Incorrect option atpprod (ATP production): Students mistakenly associate ATP synthesis with prokaryotic origin because both bacteria and mitochondria generate ATP. However, ATP production is a universal metabolic function present in all domains of life. The mechanism (chemiosmosis via ETC-generated proton gradients) is indeed shared, but the mere production of ATP does not provide molecular evidence for endosymbiosis, as all cells produce ATP through some phosphorylation pathway.

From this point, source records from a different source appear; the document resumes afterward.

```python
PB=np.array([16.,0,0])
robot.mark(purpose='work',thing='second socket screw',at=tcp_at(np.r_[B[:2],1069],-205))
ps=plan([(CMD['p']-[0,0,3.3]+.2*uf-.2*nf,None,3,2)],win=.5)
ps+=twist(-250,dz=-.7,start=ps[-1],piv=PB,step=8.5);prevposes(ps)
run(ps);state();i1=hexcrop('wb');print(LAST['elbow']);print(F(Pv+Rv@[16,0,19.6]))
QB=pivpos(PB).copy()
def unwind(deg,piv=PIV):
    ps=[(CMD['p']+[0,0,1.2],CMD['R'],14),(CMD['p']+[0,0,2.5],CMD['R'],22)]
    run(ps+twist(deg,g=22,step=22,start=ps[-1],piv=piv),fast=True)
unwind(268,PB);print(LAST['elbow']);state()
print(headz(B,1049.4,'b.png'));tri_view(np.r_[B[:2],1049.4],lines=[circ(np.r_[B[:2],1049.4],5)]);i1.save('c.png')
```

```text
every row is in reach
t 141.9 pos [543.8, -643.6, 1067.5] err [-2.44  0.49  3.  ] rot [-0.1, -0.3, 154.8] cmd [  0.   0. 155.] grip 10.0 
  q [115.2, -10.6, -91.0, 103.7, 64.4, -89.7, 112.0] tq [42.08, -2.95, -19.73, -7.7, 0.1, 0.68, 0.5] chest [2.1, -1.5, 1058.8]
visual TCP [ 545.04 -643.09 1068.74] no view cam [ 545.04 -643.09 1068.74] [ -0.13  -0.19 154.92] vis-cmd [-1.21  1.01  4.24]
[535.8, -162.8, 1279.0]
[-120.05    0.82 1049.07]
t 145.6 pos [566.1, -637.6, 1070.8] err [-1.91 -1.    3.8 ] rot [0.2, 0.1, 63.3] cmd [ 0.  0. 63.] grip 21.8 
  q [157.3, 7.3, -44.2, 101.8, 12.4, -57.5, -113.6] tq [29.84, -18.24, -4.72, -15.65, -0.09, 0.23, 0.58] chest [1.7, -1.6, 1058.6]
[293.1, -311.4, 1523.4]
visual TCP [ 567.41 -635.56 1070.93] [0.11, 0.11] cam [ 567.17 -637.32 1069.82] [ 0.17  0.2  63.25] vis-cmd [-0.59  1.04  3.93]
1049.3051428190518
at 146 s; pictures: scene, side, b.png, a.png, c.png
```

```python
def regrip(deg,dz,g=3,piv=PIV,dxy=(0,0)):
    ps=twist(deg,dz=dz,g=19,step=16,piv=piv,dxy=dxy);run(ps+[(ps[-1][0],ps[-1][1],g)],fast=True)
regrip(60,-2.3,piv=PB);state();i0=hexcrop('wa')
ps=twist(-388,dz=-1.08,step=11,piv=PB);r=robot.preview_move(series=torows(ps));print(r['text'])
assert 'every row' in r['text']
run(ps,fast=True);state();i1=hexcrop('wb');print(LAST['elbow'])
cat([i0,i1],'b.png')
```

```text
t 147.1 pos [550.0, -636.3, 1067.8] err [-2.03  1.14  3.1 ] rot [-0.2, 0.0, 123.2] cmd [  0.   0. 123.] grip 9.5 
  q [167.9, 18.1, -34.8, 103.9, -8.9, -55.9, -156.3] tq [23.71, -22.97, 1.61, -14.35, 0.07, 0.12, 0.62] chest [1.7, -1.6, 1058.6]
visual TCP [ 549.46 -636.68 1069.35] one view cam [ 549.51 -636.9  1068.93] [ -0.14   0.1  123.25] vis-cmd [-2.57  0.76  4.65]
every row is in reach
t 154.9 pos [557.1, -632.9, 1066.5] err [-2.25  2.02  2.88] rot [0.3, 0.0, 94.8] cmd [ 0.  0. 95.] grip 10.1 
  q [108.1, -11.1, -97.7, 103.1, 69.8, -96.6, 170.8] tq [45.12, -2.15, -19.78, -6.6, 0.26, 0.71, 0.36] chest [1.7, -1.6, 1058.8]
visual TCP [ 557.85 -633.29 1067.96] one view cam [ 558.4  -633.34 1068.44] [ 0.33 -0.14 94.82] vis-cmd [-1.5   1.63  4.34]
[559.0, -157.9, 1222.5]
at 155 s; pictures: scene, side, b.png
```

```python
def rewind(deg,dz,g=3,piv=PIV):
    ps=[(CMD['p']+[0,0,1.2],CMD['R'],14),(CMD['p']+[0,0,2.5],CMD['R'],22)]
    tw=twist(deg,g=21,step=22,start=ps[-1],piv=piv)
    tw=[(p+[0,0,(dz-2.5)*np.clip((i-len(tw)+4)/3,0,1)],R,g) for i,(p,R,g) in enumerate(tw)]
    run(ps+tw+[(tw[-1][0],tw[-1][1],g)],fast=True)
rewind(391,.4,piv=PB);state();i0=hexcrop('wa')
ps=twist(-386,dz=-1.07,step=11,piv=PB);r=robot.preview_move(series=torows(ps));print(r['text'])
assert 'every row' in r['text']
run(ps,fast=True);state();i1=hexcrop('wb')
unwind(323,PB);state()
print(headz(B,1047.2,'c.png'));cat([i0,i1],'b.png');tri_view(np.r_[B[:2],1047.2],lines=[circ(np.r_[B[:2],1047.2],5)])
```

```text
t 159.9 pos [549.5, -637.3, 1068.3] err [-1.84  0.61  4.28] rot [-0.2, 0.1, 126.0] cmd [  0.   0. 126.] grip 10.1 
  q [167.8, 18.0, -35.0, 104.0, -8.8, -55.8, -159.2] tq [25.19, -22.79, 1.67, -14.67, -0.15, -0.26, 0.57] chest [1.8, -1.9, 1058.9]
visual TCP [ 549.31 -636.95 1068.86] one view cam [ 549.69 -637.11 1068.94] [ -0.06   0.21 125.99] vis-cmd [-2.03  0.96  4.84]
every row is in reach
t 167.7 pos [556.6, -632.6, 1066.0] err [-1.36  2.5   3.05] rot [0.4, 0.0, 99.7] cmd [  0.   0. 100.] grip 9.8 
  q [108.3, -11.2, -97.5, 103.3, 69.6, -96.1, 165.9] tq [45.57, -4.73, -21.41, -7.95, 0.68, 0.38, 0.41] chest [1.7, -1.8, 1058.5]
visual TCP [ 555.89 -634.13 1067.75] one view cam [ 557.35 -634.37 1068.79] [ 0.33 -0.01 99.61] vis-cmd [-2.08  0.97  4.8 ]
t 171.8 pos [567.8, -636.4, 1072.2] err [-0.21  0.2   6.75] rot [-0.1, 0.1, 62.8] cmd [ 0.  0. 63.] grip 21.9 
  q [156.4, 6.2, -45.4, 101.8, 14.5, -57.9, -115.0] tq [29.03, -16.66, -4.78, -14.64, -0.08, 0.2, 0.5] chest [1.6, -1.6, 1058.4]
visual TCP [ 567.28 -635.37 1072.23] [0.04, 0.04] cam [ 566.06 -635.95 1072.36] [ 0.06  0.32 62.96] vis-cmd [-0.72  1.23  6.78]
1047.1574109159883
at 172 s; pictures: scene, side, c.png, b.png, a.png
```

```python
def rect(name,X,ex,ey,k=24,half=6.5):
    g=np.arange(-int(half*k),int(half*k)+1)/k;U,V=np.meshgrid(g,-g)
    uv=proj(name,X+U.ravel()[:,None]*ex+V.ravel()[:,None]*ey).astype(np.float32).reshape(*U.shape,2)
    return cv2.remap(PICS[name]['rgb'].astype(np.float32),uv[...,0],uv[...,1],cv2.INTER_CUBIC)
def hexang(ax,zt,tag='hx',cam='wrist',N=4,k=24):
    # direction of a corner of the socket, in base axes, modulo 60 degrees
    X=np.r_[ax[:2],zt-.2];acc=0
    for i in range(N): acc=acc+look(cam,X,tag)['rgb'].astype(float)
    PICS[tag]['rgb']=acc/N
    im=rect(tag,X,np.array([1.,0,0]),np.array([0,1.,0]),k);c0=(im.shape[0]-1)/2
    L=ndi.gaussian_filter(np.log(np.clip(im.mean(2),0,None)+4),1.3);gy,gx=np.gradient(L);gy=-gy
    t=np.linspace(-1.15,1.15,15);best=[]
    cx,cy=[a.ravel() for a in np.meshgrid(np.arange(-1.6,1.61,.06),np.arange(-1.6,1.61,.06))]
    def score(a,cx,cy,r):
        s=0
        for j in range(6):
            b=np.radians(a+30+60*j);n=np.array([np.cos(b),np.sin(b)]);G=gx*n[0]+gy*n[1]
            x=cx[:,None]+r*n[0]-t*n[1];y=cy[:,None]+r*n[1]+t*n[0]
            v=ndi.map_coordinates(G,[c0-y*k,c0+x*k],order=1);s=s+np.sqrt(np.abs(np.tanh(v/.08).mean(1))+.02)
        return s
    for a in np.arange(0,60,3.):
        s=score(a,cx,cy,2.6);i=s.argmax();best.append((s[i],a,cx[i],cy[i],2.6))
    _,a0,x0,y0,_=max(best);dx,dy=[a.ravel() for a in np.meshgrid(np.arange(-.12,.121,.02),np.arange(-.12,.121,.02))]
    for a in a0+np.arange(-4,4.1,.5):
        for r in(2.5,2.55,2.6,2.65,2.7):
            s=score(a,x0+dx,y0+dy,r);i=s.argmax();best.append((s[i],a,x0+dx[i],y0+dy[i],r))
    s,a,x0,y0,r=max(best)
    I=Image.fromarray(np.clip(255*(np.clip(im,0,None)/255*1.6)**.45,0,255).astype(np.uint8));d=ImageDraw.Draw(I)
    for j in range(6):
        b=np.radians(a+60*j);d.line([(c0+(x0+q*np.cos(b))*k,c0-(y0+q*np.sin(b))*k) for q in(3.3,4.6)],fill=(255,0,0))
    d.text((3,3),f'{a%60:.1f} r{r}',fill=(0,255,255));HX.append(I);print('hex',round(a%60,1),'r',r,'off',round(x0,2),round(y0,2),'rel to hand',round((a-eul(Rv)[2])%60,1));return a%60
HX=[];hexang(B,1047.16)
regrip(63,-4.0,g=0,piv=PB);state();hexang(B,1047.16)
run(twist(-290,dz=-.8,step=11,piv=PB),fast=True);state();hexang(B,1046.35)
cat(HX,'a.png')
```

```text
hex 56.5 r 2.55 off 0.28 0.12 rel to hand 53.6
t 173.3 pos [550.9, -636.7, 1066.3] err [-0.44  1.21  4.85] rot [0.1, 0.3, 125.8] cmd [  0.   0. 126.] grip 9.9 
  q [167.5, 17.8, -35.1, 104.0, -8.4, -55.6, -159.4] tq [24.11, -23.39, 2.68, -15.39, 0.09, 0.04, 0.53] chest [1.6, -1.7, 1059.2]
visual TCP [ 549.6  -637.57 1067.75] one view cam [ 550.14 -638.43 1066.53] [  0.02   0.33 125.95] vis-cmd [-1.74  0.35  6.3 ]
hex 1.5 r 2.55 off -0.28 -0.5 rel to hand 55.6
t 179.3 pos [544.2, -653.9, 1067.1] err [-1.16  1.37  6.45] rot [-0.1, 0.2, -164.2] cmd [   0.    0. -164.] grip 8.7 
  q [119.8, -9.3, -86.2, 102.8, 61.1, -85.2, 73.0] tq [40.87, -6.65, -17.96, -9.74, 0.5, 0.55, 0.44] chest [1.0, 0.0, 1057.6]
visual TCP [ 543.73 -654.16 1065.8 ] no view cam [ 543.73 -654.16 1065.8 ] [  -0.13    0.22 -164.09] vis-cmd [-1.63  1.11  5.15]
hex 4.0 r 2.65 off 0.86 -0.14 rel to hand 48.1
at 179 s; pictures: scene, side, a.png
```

Incorrect option ntrnlDNA (presence of non-nuclear DNA): This option traps students who recognize that mitochondrial DNA exists outside the nucleus but fail to appreciate that DNA topology (circular versus linear) is the diagnostic feature. Extrachromosomal circular DNA (eccDNA) exists in eukaryotic nuclei, and linear plasmids exist in some bacteria. The mere location of DNA outside the nucleus does not specifically support prokaryotic ancestry; it is the circular topology, bacteria-like gene organization, and independent replication/transcription machinery that provide the compelling evidence.